Иван Яковлевич Строд тремя годами младше Пепеляева. Дата его рождения – 29 марта (10 апреля) 1894 года, место – уездный город Люцин Витебской губернии, ныне Лудза в Латвии. Мать – полька, отец – латыш, однако в анкетах сын никогда не указывал его национальность в качестве своей. Обычно он объявлял себя поляком, иногда – русским, но не из желания принадлежать к титульной нации. До тех времен, когда это станет важно, Строд не дожил, просто его отец Якуб был латгалец, а латгальцы с их особым языком (в современной Латвии считается диалектом латышского) не числили себя латышами. Лютеран среди них почти не было, соседи считали их поляками или русскими в зависимости от того, были они католиками или православными. Родители Строда относились к первым, но глава семьи, служивший фельдшером в армии, затем – в казенной городской больничке на десять коек, выстроил себе дом в русской части города. Он хорошо говорил по-русски, а для его детей это был язык улицы и школьной науки. В тех же анкетах родным языком Строд называл то русский, то материнский польский. Латышским он тоже владел свободно, мог наизусть прочесть Райниса, как, впрочем, и Мицкевича, и Пушкина.
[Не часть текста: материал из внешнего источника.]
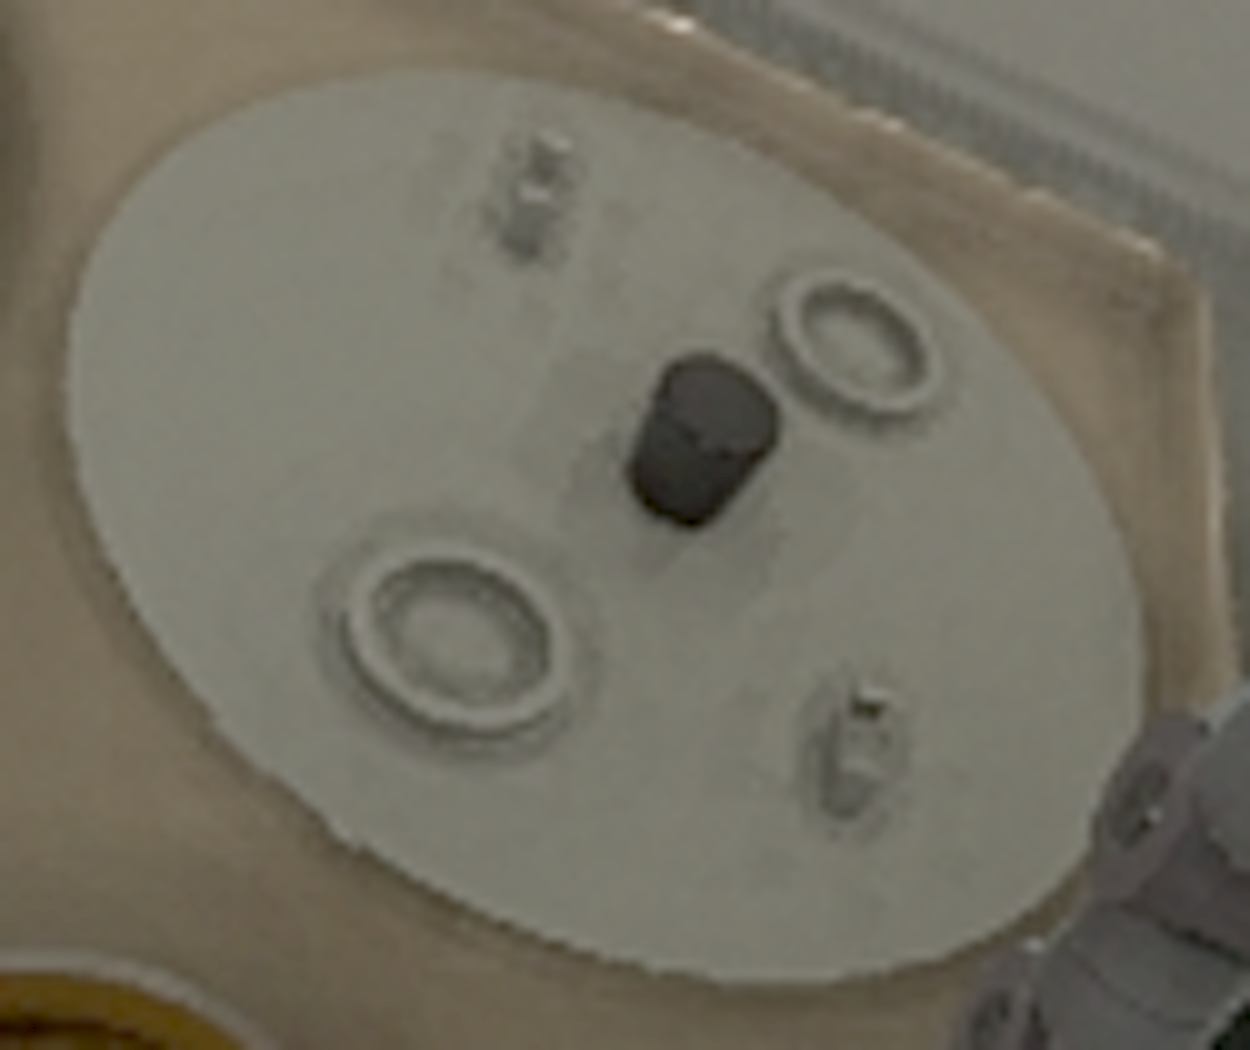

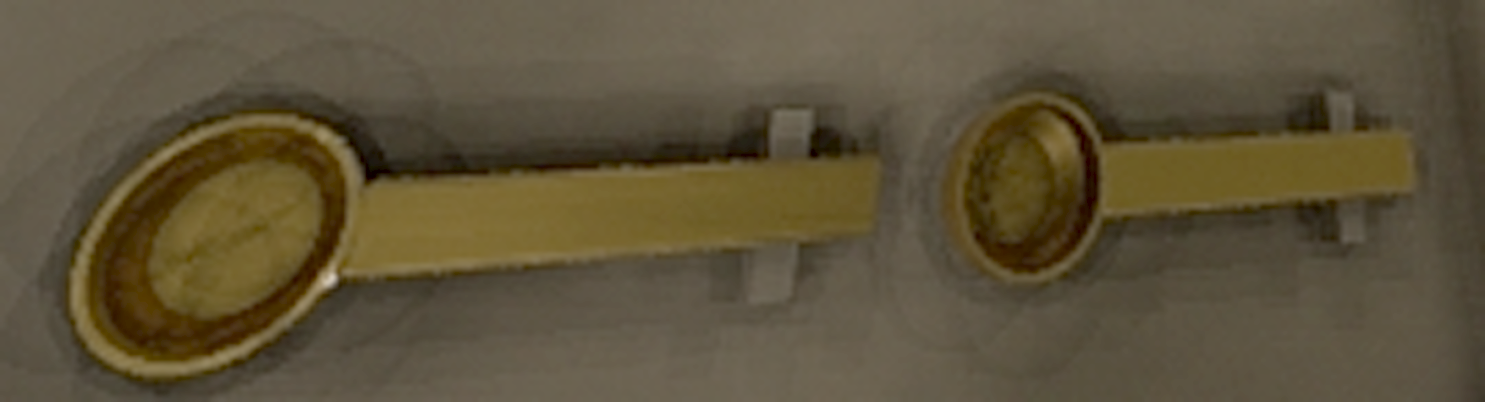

Домик Стродов стоял в сотне шагов от большого дома, где родился герой Отечественной войны 1812 года генерал Яков Кульнев. За владениями его потомков лежали два озера, Большое и Малое, на холме над которыми поднимались башни старинного доминиканского костела Вознесения Святой Девы Марии и величественные руины построенного ливонскими рыцарями замка. Под его стенами появлялись армии Ивана Грозного, Стефана Батория, Густава Адольфа. История здесь была не книгой, как в Томске, а фоном жизни.
О детстве Пепеляева не известно ничего: к тому времени, когда о белом генерале можно стало говорить, все его ровесники давно умерли; но Строд в советской Лудзе входил в местный пантеон, краеведы нашли стариков, знавших его мальчиком, и записали их рассказы. Один из них вспоминал: “В то время на нашей улице было всего домов пять-шесть, а выше, на горе – пустырь. Днем там пасли свиней, и мальчишки, когда по вечерам играли в прятки, прятались в вырытых свиньями ямах. А весной, в ледоход, можно было покататься по озеру на льдине. Мы, малыши, с завистью смотрели, как старшие храбро взбирались на плывущую у берега льдину, отталкивались шестом, палкой и плыли от Малого озера до моста. Иногда катали и нас. Иван посмеивался над нашим страхом, но если мы, вымочив ноги или поскользнувшись, начинали хныкать, отсылал домой, и никто не смел ослушаться. Его лучшими друзьями были соседские мальчики Иван Паньков и Иван Анцев. Первый – сын бондаря, второй – сапожника. Все трое много читали. Заберутся на гору за Макашанами, за еврейским кладбищем, уединятся, а на другой день пересказывают нам прочитанное. Книги покупали в единственной на весь город книжной лавке Бунимовича”.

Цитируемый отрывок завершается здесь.